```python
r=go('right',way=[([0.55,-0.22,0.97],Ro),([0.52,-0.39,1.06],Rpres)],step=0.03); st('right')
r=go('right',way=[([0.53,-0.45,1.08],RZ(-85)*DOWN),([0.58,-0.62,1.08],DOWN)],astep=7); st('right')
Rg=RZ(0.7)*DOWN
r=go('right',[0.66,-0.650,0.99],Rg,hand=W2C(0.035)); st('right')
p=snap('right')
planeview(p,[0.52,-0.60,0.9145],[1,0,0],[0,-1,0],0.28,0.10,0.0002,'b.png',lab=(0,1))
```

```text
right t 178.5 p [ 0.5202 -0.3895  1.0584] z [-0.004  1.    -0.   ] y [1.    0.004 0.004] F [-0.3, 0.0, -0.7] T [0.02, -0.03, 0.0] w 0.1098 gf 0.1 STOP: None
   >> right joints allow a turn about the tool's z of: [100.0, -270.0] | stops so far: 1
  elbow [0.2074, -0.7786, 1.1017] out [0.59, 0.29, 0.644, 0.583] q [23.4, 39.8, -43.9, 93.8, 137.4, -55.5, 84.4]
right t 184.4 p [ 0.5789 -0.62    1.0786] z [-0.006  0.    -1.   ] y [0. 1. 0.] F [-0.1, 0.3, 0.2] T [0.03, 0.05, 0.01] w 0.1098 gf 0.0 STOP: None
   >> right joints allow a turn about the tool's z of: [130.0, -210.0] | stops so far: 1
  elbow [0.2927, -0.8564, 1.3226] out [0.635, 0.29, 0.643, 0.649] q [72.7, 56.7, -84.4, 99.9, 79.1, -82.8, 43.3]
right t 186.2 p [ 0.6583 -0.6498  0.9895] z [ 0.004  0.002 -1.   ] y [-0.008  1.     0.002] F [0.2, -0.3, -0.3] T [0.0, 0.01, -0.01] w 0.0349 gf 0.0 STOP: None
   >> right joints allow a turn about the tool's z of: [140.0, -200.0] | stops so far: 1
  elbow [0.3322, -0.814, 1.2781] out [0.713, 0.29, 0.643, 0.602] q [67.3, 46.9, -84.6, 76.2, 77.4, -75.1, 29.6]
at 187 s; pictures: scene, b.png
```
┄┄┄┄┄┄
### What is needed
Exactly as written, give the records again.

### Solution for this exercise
```python
r=go('right',way=[([0.55,-0.22,0.97],Ro),([0.52,-0.39,1.06],Rpres)],step=0.03); st('right')
r=go('right',way=[([0.53,-0.45,1.08],RZ(-85)*DOWN),([0.58,-0.62,1.08],DOWN)],astep=7); st('right')
Rg=RZ(0.7)*DOWN
r=go('right',[0.66,-0.650,0.99],Rg,hand=W2C(0.035)); st('right')
p=snap('right')
planeview(p,[0.52,-0.60,0.9145],[1,0,0],[0,-1,0],0.28,0.10,0.0002,'b.png',lab=(0,1))
```

```text
right t 178.5 p [ 0.5202 -0.3895  1.0584] z [-0.004  1.    -0.   ] y [1.    0.004 0.004] F [-0.3, 0.0, -0.7] T [0.02, -0.03, 0.0] w 0.1098 gf 0.1 STOP: None
   >> right joints allow a turn about the tool's z of: [100.0, -270.0] | stops so far: 1
  elbow [0.2074, -0.7786, 1.1017] out [0.59, 0.29, 0.644, 0.583] q [23.4, 39.8, -43.9, 93.8, 137.4, -55.5, 84.4]
right t 184.4 p [ 0.5789 -0.62    1.0786] z [-0.006  0.    -1.   ] y [0. 1. 0.] F [-0.1, 0.3, 0.2] T [0.03, 0.05, 0.01] w 0.1098 gf 0.0 STOP: None
   >> right joints allow a turn about the tool's z of: [130.0, -210.0] | stops so far: 1
  elbow [0.2927, -0.8564, 1.3226] out [0.635, 0.29, 0.643, 0.649] q [72.7, 56.7, -84.4, 99.9, 79.1, -82.8, 43.3]
right t 186.2 p [ 0.6583 -0.6498  0.9895] z [ 0.004  0.002 -1.   ] y [-0.008  1.     0.002] F [0.2, -0.3, -0.3] T [0.0, 0.01, -0.01] w 0.0349 gf 0.0 STOP: None
   >> right joints allow a turn about the tool's z of: [140.0, -200.0] | stops so far: 1
  elbow [0.3322, -0.814, 1.2781] out [0.713, 0.29, 0.643, 0.602] q [67.3, 46.9, -84.6, 76.2, 77.4, -75.1, 29.6]
at 187 s; pictures: scene, b.png
```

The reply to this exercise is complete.